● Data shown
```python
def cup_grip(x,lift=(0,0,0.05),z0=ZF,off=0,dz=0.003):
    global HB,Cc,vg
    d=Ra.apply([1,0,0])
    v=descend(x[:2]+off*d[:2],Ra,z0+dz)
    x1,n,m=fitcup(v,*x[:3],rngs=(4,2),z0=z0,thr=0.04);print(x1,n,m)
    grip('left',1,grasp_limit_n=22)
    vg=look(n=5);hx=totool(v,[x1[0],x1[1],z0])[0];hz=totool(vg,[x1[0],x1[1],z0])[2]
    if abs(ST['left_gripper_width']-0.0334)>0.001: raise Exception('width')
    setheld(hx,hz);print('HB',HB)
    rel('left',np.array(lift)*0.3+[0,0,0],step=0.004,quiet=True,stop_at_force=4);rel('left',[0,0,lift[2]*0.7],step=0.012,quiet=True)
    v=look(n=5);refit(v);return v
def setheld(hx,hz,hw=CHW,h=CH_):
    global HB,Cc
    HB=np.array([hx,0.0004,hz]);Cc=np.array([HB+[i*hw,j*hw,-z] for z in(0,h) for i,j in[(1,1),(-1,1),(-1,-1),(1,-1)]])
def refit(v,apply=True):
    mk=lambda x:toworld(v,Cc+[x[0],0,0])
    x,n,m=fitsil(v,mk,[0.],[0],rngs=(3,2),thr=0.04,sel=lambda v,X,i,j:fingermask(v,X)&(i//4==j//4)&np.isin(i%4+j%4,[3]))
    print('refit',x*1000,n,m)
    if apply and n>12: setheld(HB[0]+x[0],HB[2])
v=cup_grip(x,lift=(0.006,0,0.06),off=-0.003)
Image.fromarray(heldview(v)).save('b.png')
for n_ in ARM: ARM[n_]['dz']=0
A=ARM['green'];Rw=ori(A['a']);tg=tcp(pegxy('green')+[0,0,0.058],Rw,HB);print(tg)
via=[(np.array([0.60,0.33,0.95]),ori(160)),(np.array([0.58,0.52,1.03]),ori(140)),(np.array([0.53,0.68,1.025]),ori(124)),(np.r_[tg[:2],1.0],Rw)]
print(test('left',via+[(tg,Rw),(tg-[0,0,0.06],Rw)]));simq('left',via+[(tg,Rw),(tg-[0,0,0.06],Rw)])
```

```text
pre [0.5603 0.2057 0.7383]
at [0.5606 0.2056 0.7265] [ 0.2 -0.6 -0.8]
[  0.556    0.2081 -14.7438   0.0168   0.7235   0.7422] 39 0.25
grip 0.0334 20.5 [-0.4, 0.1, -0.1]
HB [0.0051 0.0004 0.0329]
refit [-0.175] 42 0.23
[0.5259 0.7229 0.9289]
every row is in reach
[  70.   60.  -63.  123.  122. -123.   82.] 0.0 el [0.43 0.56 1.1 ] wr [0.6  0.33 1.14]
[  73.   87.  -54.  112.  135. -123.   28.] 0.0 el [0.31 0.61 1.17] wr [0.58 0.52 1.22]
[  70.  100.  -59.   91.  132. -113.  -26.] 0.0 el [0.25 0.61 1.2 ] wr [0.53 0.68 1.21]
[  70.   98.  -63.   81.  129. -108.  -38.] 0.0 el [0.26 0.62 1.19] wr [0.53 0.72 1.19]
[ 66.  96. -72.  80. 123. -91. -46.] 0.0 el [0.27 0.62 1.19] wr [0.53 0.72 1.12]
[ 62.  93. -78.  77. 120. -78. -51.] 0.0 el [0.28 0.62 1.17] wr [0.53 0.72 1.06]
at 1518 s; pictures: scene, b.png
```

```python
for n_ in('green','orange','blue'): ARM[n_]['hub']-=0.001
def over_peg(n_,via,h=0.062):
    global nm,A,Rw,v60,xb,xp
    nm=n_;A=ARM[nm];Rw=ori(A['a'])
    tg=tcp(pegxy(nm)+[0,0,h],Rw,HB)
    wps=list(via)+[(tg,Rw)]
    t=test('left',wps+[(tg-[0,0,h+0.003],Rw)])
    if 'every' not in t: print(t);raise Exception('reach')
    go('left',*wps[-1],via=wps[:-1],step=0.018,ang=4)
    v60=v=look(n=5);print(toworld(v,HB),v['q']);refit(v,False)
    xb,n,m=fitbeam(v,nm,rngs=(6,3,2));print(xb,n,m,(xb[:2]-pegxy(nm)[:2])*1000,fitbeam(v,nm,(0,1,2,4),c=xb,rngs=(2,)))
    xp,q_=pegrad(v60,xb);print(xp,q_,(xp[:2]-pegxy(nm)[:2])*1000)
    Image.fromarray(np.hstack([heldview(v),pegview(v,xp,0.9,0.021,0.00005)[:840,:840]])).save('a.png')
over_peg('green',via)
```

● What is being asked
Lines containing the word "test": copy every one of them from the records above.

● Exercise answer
print(test('left',via+[(tg,Rw),(tg-[0,0,0.06],Rw)]));simq('left',via+[(tg,Rw),(tg-[0,0,0.06],Rw)])
    t=test('left',wps+[(tg-[0,0,h+0.003],Rw)])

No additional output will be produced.